Writing letters now was like throwing stones into a bottomless pool. They sank without a trace. No point in telling the family which gang you worked in and what your foreman, Andrei Prokofyevich Tyurin, was like. Nowadays you had more to say to Kildigs, the Latvian, than to the folks at home.

This passage from Section 4, in which Shukhov ruminates about the uselessness of writing letters, is an example of Solzhenitsyn’s use of the literary device known as free indirect discourse. Free indirect discourse is a way of writing in which a narrator speaks in the third person but communicates a character’s private thoughts. The narrator of the novel is not Shukhov. However, the narrator communicates Shukhov’s inner thoughts and desires without differentiating them from his own. An example in this passage is the narrator’s statement that there is no point in telling one’s family about Tyurin. Solzhenitsyn thus turns Shukhov’s private thought about pointlessness of communicating home after so much time in the camp into one with which we can all identify.
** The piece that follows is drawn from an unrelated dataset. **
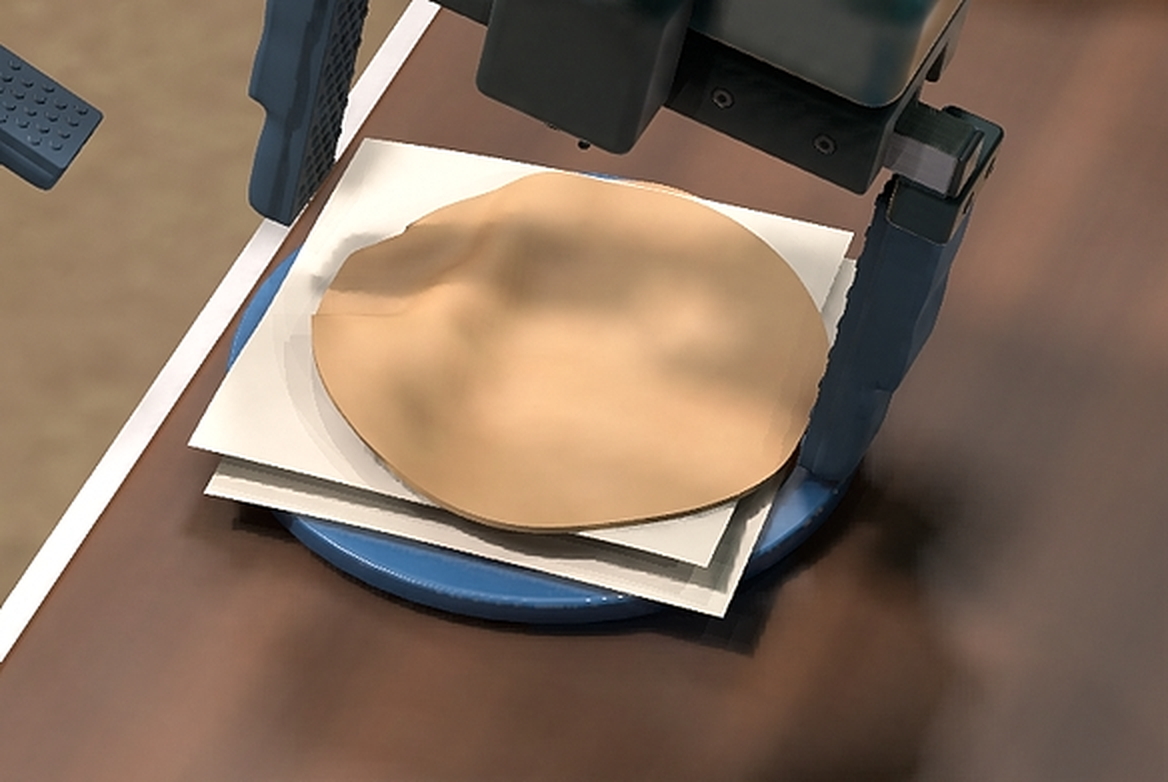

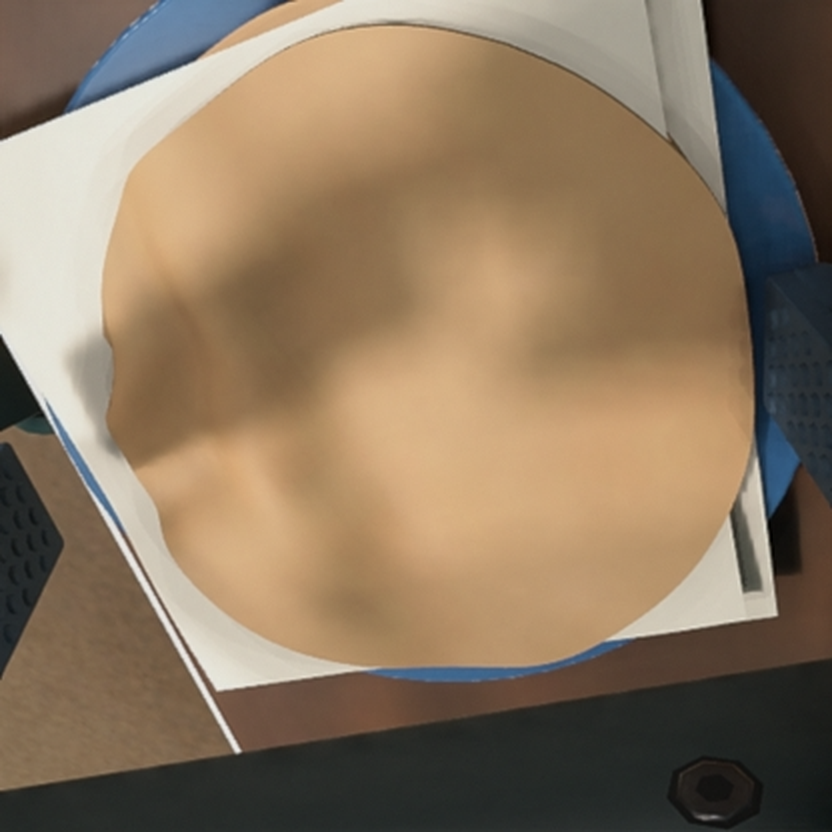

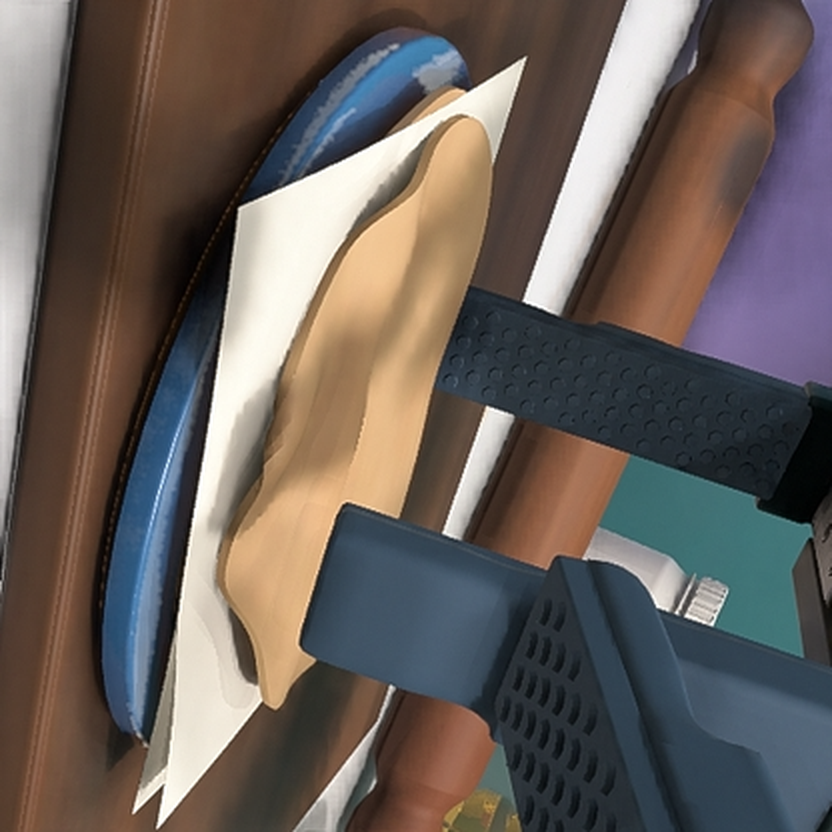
Shukhov’s dismissive attitude toward letter-writing shows how much Shukhov has changed in the last decade. In the duration of ten years, home has receded to a very distant place in his mind. He very rarely even thinks about his wife and daughters. He is not angry or resentful toward his family; they have simply vanished from his consciousness. They, as much as the letters, have “s[u]nk without a trace” into the bottomless pool of Shukhov’s heart. The fact that the family members are never named, while Kildigs and Tyurin are both carefully identified by both name and nationality, shows where Shukhov’s attention lies nowadays. His reference to “home” is ironic, since his camp is now his real home.